Mothers and grandmothers make them from sheep's wool as a dowry for their daughters
and granddaughters. And spread everywhere on the floor, black and white wool marks
homeowners as shepherds. For 10 years residents of Nigavan have been selling
hundreds of liters of milk and matsun in the capital every week. Sometimes they
sell sour cream, incomparably richer than that produced in cooperate dairies. Alik
and Aregnaz rise with the roosters at around 5 or 6 o'clock each morning. Aregnaz
milks three cows and sheep and then she makes cheese, matsun, butter and sour
cream. She cleans the house and makes a meal while Alik sends his cattle to pasture,
does some chores and, like other villagers, cuts grass so that animals could have
forage in winter. "Our small household takes care of several families,"
says Aregnaz. Part of what they produce also benefits families of sons and daughters.

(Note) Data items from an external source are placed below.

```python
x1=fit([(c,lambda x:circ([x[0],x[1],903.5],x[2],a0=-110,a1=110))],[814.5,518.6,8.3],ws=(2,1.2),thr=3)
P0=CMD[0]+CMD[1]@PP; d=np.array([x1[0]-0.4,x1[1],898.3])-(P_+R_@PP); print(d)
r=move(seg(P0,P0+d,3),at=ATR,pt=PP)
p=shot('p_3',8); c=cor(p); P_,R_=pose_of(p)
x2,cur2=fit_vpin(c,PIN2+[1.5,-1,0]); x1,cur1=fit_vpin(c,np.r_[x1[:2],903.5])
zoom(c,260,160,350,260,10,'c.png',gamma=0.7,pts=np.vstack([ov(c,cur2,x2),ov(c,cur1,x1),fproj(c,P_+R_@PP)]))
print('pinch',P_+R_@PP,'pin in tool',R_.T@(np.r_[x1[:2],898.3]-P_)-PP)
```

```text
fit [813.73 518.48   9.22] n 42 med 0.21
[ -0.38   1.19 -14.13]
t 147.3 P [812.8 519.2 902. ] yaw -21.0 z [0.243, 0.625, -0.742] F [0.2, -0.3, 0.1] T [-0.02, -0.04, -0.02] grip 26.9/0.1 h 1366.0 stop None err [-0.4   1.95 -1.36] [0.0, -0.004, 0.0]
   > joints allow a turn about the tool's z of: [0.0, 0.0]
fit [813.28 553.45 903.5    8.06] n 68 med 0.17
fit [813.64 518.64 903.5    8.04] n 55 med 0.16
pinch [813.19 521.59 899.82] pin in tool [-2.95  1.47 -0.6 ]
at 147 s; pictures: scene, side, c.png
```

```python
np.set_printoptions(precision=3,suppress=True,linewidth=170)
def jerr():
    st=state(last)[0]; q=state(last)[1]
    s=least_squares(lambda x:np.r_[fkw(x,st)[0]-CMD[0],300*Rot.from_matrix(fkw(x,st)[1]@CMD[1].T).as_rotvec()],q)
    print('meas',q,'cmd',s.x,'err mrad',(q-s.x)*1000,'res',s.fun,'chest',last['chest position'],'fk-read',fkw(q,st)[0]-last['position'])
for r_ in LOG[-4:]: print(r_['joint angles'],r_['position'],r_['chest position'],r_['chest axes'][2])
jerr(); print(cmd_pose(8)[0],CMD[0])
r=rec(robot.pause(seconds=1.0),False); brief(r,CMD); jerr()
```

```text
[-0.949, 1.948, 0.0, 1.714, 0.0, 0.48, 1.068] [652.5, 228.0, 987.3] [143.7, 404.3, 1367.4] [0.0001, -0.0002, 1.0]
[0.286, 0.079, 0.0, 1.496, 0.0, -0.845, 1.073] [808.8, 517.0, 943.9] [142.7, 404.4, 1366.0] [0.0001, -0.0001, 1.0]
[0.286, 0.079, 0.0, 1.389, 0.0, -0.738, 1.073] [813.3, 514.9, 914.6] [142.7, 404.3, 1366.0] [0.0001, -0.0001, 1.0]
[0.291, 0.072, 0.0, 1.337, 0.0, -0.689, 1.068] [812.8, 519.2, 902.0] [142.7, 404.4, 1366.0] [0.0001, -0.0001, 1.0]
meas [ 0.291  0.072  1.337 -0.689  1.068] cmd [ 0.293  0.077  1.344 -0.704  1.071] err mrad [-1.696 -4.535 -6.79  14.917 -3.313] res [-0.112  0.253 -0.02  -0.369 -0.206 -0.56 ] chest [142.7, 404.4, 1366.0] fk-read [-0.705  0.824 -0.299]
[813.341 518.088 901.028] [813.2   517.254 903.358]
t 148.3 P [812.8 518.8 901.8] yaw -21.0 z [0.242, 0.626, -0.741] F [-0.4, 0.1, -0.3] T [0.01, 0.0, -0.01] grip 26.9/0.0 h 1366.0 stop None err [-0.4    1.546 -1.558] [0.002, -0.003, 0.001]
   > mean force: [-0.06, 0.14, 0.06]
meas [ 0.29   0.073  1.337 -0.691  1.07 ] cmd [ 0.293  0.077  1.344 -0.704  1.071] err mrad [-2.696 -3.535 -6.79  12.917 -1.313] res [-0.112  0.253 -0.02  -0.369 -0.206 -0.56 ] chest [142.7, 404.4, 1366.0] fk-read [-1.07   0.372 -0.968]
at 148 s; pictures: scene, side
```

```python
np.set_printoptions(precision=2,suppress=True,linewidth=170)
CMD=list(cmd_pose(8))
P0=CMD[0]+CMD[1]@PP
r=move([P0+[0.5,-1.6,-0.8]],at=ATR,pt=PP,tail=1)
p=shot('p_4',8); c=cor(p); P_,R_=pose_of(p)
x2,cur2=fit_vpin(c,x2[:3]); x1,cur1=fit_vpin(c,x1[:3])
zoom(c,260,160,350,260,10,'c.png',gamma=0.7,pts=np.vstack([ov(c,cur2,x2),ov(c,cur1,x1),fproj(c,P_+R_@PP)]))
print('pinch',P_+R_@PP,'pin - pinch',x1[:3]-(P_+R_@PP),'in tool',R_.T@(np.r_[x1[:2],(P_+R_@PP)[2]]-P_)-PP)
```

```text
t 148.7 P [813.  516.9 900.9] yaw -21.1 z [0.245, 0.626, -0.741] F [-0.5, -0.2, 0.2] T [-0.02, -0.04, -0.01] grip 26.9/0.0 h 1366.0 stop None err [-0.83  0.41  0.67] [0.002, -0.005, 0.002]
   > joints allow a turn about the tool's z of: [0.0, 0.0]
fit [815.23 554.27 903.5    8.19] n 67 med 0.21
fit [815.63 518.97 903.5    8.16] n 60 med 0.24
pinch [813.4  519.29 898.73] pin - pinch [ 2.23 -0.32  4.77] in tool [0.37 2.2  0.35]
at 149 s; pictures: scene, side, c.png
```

"We don't complain. This is how we live." "Those two bullocks
are my grandchildren's payment for education," says Alik, referring to his
herd and to two granddaughters who are getting higher education in Yerevan. "My
grandchildren are students and all of us are working to help them stay in the
institute, as education is a great thing. We must help them as long as we can." Alik
and Aregnaz have earned the respect of other villagers, in part because they managed
to send their grandchildren off to study.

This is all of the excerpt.